The food show I favor is less obscure but not unlike Off Menu in that it revolves around celebrities eating. Everyone has likely seen at least one episode of Hot Ones by now. The premise—host Sean Evans asks questions while both he and the interviewee eat hotter and hotter wings—results in a kind of disrobing of the guest. It’s an endurance test: Hot Ones shows who is cool under pressure (Zoe Saldana) and who feels nothing at all (Lorde). For instance, you can see that in stressful circumstances, Cate Blanchett is the kind of person who gets incredibly serious and one-track minded, almost immovable, as she assesses the situation. And you can see that, like me, Bobby Lee literally just shits himself. The entire thing is steered by perhaps the most good-natured man on earth, whose gut is likely vestigial after 19 seasons of this. Having said that, the only person who has commented on Evans’s strange affect, perhaps unsurprisingly, is Kristen Stewart. (“You have such a particular cadence to your voice.”) The show kind of reminds me of that dumb Ashton Kutcher reality series from the early 2000s, Punk’d, though that was a lot more mean-spirited. Still, it has the same tone of catching celebrities with their pants down, it’s just this time they’re fully cooperating.

So, yes, food as a vehicle for celebrity behavior, as long as the meal isn’t the main event. I don’t particularly like watching very ritzy food documentaries or series (Chef’s Table) or even films (The Menu) which involve plating up elaborate artisanal dishes full of textures and tastes. And yet I have taken to reading the equivalent. I will admit I was somewhat forced into it by The New Yorker, which infamously sends you print issue after print issue, week after week, sometimes multiple times in one week, like you’ve lost some bet you didn’t know you had even made. At one point, however, I realized I could at the very least read food critic Hannah Goldfield’s one-page restaurant reviews—and now they are sometimes all I read. On the profiteroles at Le Rock, for instance, she writes of “a portly puff of choux, filled with salted-caramel ice cream, bejeweled in disks of stiffly whipped creme diplomate...” I think the reason her words hit me so hard is because for me they are richer than the food itself. They conjure up some Hookian meal in my mind, engaging my imagination rather than contradicting it with reality. Even when the description doesn’t do as much as you would think, your memory does the rest. Just the photo and the words “jambon beurre” were enough to remind me of summers in France (shut up) on the beach when I was younger, watching the sea, sandwich in hand, bites inevitably gritty with sand. The sensuousness I can’t find in the food itself, I can find between the words.
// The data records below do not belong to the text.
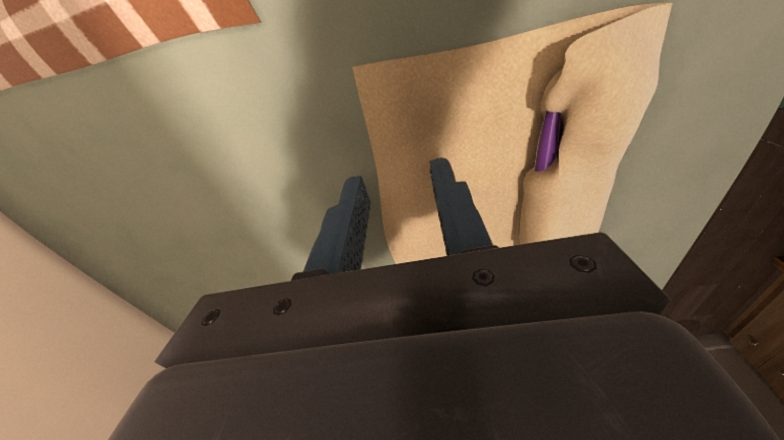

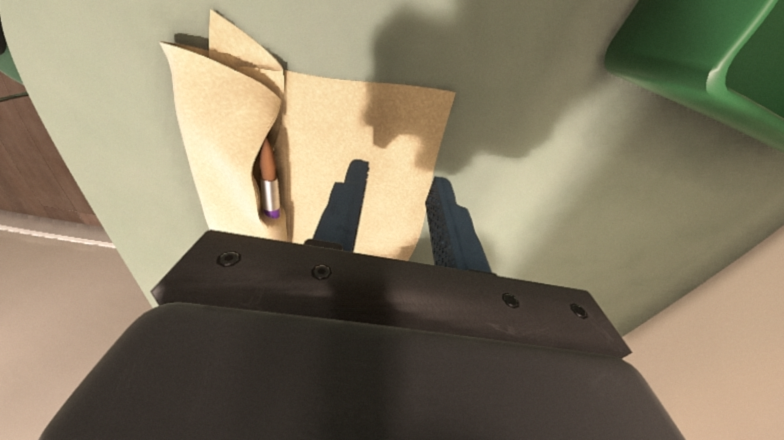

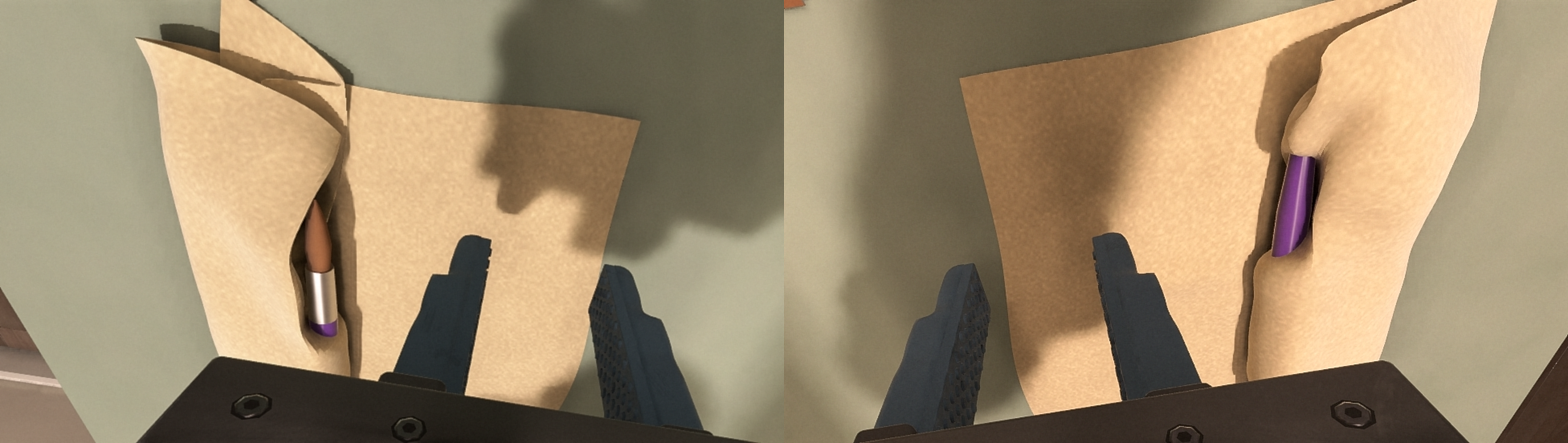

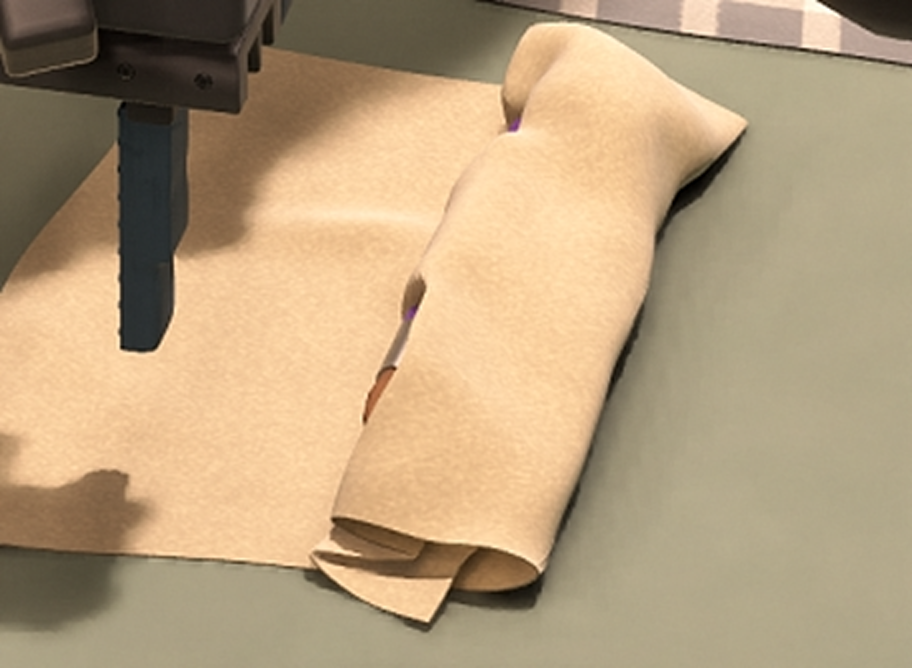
Still, ultimately, with me, food is never good as the way people act around it. At the risk of this sounding like spon-con, that is why every week I can read the Not-So-Great Defector Bake Off series without ever so much as watching an episode of the show. As someone who is a full-on shambles around recipes (I once spent an entire day making a multi-layer dip and vowed never to put that much work into any dish again) I have such warmth for the catastrophic circumstances Kelsey and Chris find themselves in every time they set out to make some British bullshit with currants. Their confidence is NEVER warranted and yet ... I like getting a window into their weird ovens and their ghost-like partners suddenly appearing and saying what we are all thinking. I don’t want to say the series gives me schadenfreude, but clearly a big part of the joy comes from me never wanting to do any of this and watching two people ransack their way through instead of me.
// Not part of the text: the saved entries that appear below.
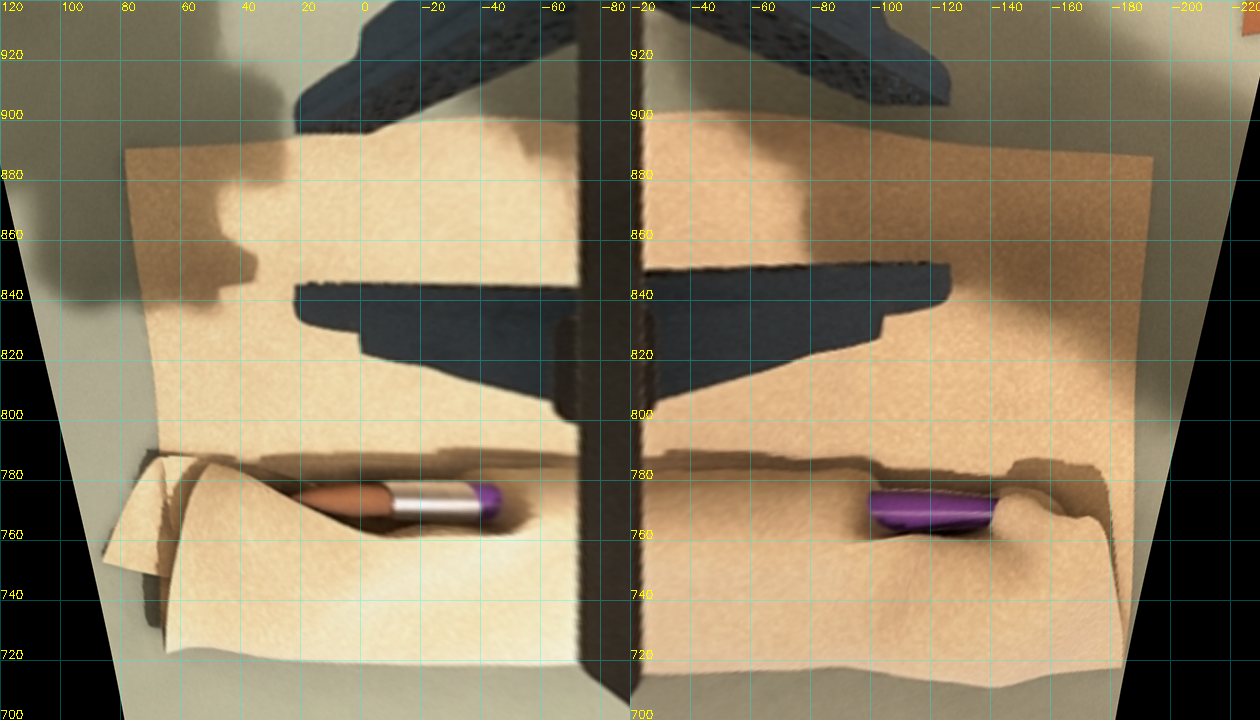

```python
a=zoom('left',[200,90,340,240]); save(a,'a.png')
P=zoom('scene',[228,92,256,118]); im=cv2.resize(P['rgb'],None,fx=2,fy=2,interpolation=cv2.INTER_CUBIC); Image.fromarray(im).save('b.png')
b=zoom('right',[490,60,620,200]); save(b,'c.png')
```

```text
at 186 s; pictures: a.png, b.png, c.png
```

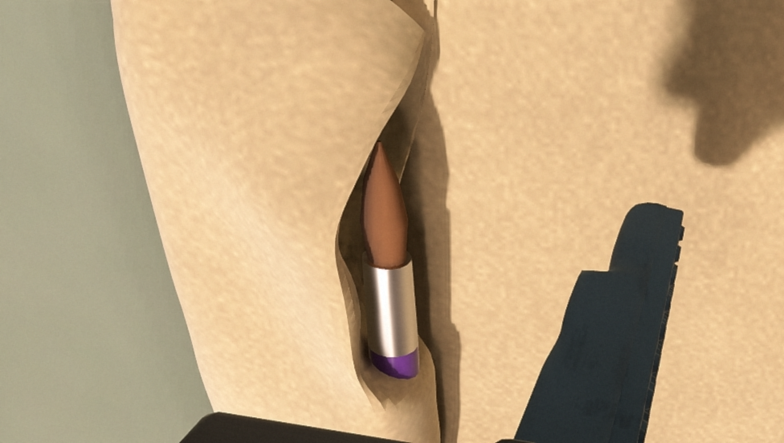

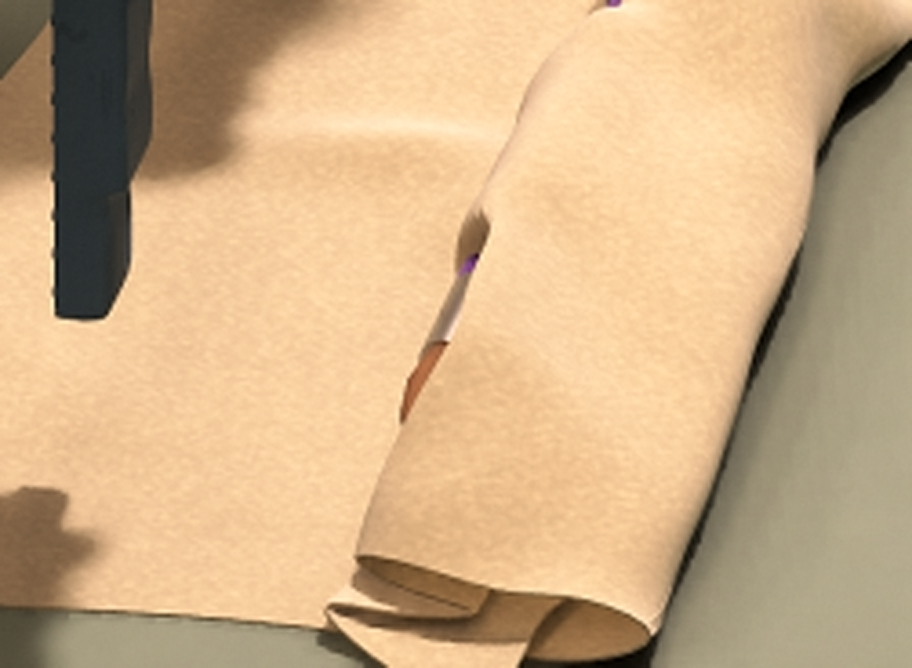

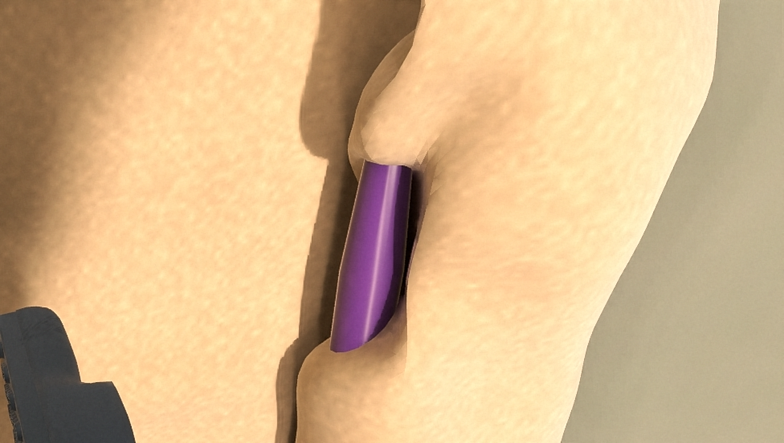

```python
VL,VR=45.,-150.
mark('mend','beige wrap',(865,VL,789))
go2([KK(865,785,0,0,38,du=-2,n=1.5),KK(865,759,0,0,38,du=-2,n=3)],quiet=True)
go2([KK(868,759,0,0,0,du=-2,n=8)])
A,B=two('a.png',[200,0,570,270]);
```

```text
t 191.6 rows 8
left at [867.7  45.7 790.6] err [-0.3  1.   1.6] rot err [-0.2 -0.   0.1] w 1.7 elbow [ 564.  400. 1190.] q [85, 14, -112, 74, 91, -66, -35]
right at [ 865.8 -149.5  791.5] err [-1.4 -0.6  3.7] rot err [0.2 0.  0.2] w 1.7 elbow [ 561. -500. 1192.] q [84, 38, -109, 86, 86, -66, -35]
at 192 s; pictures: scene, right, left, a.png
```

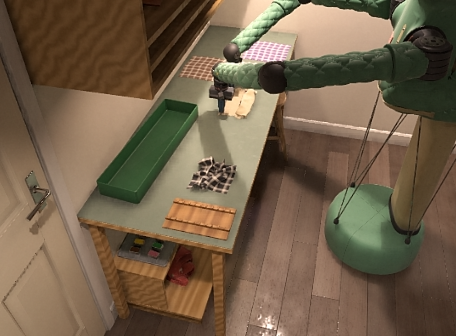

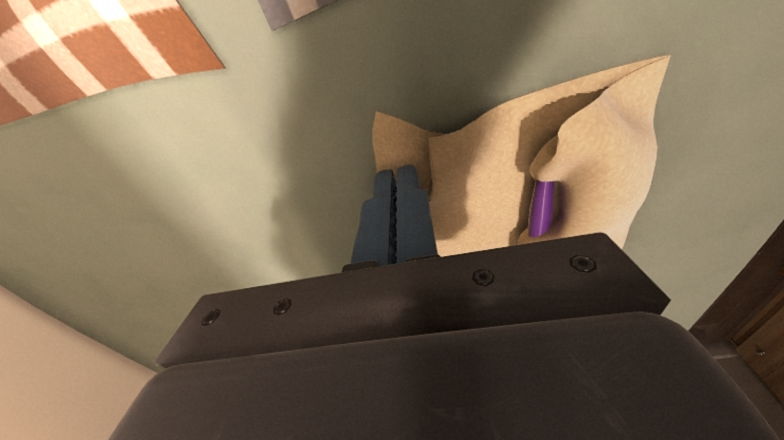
All of this reminds me of that quote that has haunted Kate Moss since 2009: “Nothing tastes as good as skinny feels.” It doesn’t actually originate with her. A year before she conjured up that anorexic pseudo-poetry, author Elizabeth Berg published a similar phrase (in the terribly titled The Day I Ate Whatever I Wanted: And Other Small Acts of Liberation—thinking of Moss reading this book really depresses me) specifically to undo it. “Nothing tastes as good as being thin feels,” some dude character tells some woman character. “Not true,” she responds. “I know,” he replies. Because we all know the real truth is this: Nothing tastes as good as hearing about it feels.